You can see this manner of writing elsewhere in the Old Testament. For example: NKJ Proverbs 6:16 "These six things the LORD hates, Yes, seven are an abomination to Him." Or NKJ Proverbs 30:18 "There are three things which are too wonderful for me, Yes, four which I do not understand." Both of these illustrate that same style of stepping up to the final number.
In three days the Lord makes us alive and raises us up. This healing reminds us of Christ's three days in the grave. His death on the cross led to His burial. There He lay three days, until He arose again to proclaim victory. In Christ's rising from the dead, we too are guaranteed that we will be given life and be raised up. As a result of Christ's sacrifice and resurrection, we are healed from our sins and made alive. We are revived and restored from the diseased state we were in without Christ. We were lost in our trespasses but Christ has raised us up.

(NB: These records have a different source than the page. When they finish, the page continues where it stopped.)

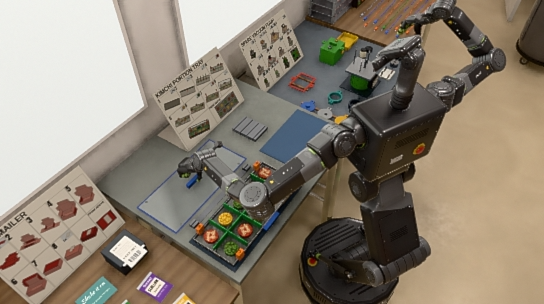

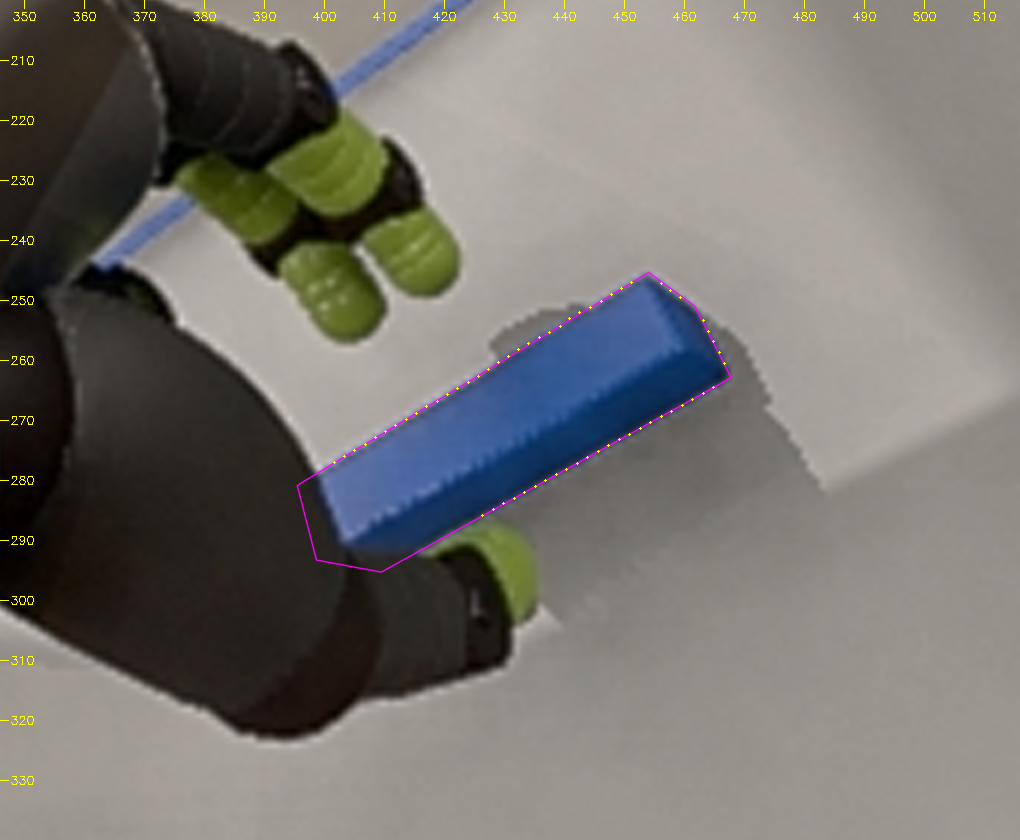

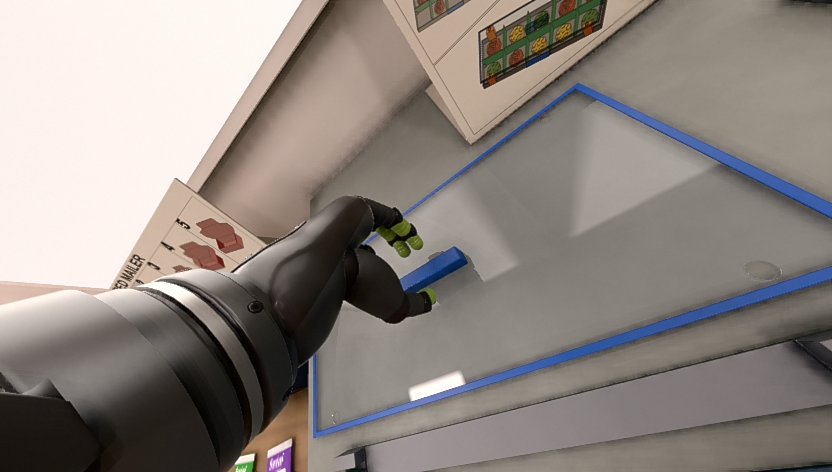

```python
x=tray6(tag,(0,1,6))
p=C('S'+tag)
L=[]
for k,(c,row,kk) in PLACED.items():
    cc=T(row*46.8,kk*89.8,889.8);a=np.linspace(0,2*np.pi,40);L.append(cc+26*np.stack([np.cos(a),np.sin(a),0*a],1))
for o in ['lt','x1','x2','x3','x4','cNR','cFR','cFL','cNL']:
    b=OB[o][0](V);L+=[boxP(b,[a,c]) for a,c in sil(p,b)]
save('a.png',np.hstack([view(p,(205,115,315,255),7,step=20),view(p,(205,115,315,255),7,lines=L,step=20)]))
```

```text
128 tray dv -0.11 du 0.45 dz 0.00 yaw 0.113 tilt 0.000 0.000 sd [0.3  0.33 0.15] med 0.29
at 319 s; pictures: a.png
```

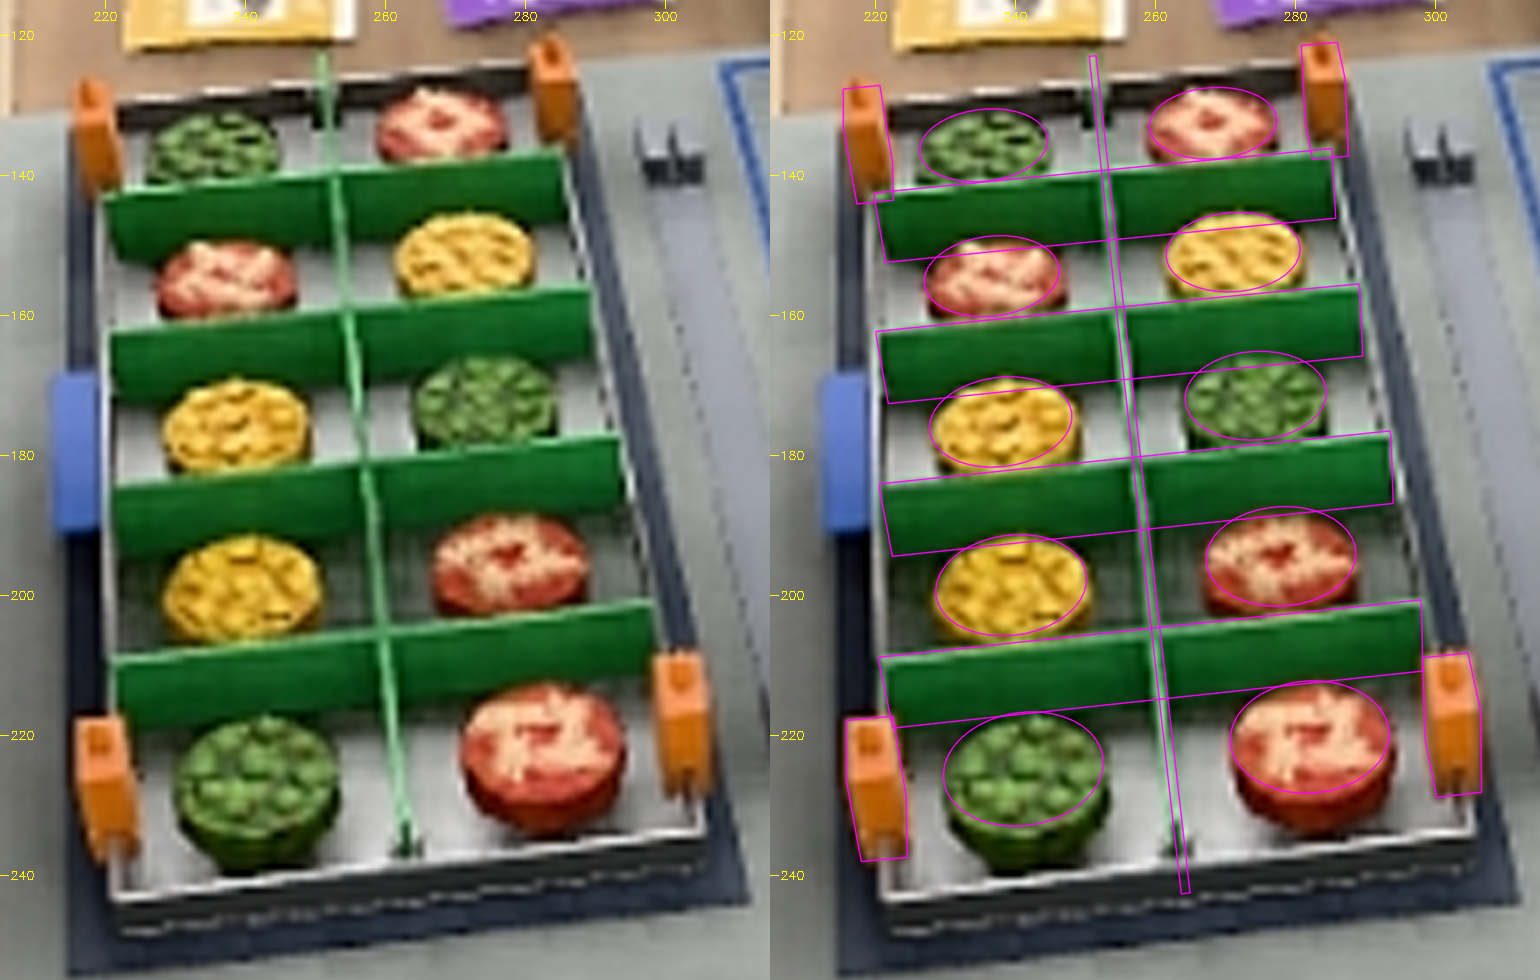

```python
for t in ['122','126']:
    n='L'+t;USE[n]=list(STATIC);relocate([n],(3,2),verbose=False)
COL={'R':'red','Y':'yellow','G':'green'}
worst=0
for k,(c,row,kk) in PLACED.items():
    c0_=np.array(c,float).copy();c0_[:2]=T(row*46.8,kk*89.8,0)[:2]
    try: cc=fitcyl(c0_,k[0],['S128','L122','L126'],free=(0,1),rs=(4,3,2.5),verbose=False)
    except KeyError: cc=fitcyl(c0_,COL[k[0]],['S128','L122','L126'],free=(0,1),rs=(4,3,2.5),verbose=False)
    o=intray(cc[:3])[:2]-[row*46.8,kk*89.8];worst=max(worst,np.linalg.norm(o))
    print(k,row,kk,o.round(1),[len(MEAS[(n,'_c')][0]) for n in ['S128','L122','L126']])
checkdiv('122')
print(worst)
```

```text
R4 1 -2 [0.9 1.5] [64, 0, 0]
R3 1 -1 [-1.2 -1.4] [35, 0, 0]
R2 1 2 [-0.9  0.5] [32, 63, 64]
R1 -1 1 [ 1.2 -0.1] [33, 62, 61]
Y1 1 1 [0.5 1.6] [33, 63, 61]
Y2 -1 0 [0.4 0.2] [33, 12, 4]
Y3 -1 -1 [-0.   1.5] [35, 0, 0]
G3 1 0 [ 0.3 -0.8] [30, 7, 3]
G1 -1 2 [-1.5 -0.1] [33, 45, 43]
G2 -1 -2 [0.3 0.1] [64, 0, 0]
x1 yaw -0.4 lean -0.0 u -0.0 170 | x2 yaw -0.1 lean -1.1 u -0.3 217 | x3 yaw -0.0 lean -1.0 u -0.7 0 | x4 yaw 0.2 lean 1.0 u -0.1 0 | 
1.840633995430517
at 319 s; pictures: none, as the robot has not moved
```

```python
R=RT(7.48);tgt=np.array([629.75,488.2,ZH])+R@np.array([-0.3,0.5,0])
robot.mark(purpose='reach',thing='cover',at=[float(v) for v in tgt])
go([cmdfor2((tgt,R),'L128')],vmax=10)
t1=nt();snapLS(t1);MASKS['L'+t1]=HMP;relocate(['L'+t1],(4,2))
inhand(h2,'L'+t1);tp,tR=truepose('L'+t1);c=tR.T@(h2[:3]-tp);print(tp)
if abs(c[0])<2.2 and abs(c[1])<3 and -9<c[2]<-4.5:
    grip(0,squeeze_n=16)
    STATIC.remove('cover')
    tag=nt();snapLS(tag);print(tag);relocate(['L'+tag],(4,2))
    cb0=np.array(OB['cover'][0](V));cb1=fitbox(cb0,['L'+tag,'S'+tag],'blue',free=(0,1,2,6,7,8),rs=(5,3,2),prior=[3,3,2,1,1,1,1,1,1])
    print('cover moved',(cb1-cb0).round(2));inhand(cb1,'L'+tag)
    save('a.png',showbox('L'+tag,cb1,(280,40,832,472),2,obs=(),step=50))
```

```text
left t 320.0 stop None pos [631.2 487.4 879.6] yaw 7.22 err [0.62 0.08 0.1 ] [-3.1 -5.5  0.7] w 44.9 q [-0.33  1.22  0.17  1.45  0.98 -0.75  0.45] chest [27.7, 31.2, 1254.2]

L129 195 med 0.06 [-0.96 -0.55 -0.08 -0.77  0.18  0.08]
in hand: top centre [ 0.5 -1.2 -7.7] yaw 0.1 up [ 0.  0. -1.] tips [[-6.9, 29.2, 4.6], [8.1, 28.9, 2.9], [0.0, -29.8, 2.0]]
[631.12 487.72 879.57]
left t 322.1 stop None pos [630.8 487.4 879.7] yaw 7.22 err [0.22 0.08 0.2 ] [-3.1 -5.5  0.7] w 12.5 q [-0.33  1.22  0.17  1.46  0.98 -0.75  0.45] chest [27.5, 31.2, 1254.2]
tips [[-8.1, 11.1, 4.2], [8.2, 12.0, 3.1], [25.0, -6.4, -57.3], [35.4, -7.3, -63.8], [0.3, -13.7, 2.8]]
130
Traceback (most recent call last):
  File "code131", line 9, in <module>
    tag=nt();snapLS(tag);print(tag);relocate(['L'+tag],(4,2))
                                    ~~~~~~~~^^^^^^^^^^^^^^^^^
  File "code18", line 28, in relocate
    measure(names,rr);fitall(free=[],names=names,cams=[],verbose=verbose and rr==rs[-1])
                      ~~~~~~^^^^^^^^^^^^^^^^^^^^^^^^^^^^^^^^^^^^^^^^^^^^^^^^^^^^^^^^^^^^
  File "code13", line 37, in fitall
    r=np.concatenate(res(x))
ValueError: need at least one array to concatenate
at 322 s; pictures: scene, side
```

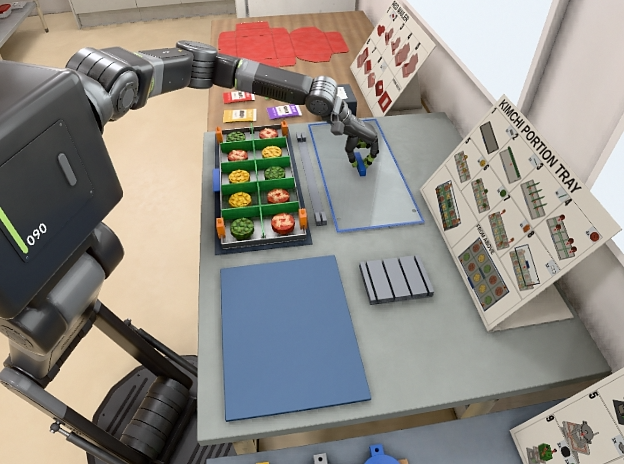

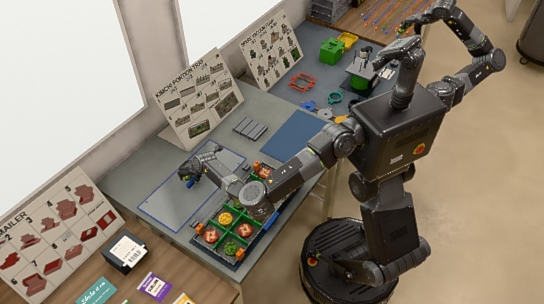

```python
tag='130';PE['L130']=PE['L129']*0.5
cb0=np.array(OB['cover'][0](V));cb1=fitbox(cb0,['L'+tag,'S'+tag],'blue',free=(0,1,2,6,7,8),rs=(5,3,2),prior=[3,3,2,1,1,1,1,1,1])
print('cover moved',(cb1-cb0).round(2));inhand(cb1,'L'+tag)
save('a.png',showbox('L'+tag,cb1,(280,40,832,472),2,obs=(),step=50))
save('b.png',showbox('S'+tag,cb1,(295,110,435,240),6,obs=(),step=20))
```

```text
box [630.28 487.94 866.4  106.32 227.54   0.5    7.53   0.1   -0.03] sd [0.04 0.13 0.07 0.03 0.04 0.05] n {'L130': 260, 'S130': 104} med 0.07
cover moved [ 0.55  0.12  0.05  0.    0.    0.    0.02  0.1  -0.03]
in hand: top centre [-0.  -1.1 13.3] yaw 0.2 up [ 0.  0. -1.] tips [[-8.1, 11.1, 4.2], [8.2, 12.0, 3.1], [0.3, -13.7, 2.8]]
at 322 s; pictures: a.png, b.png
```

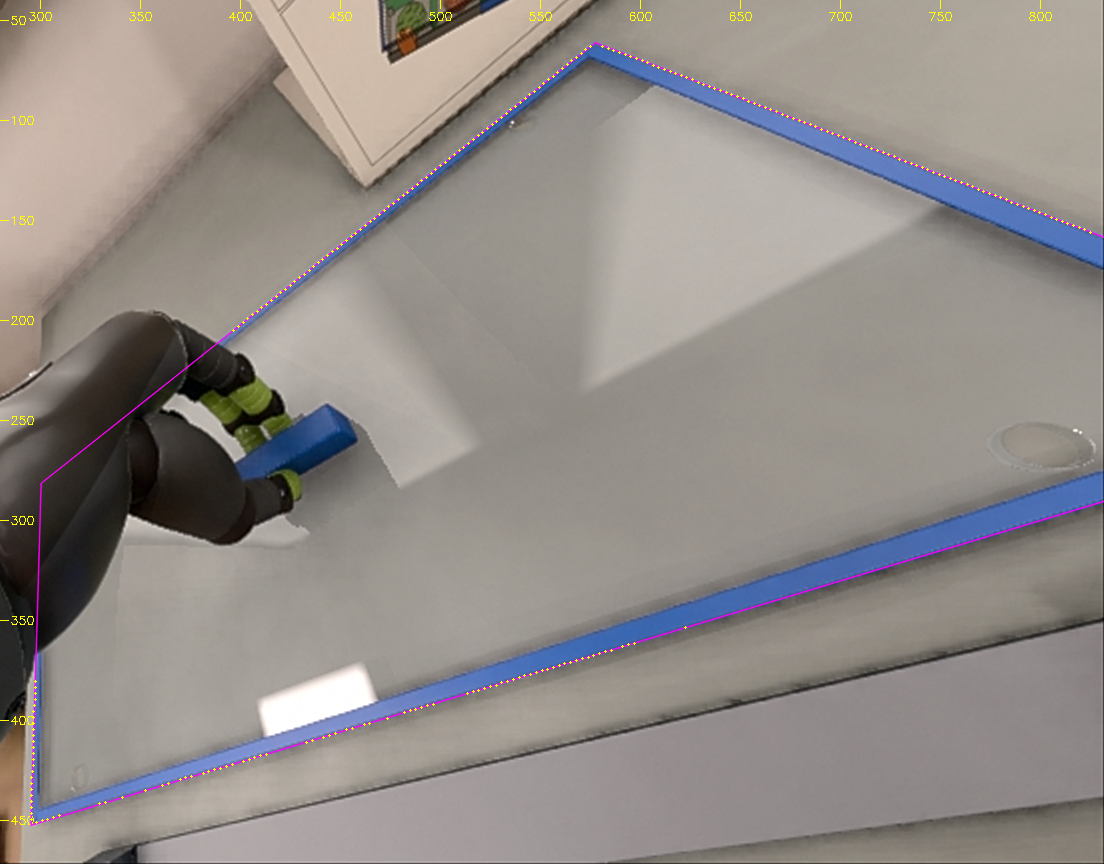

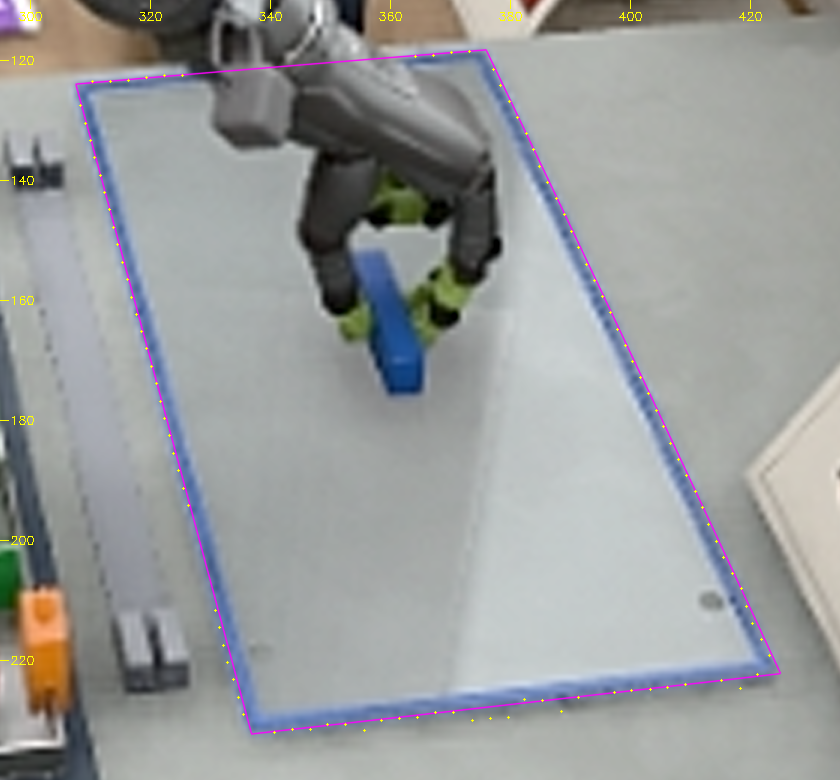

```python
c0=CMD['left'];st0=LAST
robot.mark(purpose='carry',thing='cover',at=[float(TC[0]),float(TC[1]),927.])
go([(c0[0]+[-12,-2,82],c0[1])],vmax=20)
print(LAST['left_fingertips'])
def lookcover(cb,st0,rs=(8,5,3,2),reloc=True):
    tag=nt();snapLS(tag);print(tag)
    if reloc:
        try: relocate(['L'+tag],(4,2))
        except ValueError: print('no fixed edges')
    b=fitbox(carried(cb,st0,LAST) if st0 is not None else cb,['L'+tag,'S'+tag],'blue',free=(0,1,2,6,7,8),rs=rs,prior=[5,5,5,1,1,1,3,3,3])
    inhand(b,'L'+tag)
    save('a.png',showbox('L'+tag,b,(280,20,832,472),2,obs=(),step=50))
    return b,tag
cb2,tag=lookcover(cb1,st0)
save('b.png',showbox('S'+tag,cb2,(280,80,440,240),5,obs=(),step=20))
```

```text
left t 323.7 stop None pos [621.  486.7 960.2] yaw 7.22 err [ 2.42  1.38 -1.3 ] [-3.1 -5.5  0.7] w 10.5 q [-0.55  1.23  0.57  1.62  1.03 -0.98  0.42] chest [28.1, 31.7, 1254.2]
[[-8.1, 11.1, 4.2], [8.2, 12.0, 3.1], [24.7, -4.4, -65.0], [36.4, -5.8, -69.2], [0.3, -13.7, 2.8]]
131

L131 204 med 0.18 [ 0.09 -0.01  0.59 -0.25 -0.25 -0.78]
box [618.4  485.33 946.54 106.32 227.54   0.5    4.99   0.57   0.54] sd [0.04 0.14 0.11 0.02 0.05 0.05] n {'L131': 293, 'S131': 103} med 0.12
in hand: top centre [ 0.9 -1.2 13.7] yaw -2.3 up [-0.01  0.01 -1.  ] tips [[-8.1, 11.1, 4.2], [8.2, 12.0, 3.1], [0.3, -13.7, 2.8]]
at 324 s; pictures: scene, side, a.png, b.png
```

We see from that verse of our text just how high Christ has raised us: "After two days he will revive us; on the third day he will restore us, that we may live in his presence." The purpose of being revived and restored is so that we may live in His presence. Isn't that incredible! We who are lost and condemned without Christ are to live before Him. This means our God will look favorably upon us. He will not turn away, as rejecting us, but rather we will live right before Him. We will be able to look Him in the eyes. This is quite a healing for us pitiful sinners. Not only is it a position of great honor to be before the Lord's face, but it is also a position of great protection and grace. As the tax collectors and sinners ate with Jesus in our Gospel lesson, we who deserved to be rejected by God are to be welcomed into His presence, to eat with Him and be blessed by Him. All this occurs through Christ healing us from our sins.
This healing from Christ is a wonderful thing. It is a gift which He gives in many forms and repeatedly. We need to continue to receive the healing and be blessed by it. So, this is why we should come here to our divine services. We come to be served by our Lord and healed by Him.
We come to be healed with the Absolution. We confess our sins and then hear how they are removed by Christ, with the pastor speaking the words for Christ. The sins forgiven on earth are forgiven in heaven. We come to receive healing through the Lord's Supper. Our Lord's body and blood are offered to us for the remission of sins. We come to be healed with the Word. We are restored through the Gospel of forgiveness via the read and preached Word. Our liturgy and hymns proclaim Christ's healing to us. These are all the gifts of healing the Lord gives to us here in His divine service.
We come to our Lord, then, not because it is required, not to make Him happy, not to avoid punishment, but rather we come to be blessed with healing. We come to have the wounds of our sins wrapped and the torment of our trespasses removed.
Our sins are a sickness from which we need to be healed. Our Lord helps us see our illness through the Law. Then our Savior wants to heal us in the Divine Service. We come here to be healed. In the last verse of Hosea the Lord says: NKJ Hosea 14:4 "I will heal their backsliding, I will love them freely, For My anger has turned away from him." We come to hear of that love, forgiveness and healing. We are revived and restored, raised and given life, by the one who spent three days in the tomb for us, Jesus Christ. Amen.
Now may the peace of God which passes all understanding keep your hearts and minds in Christ Jesus. Amen.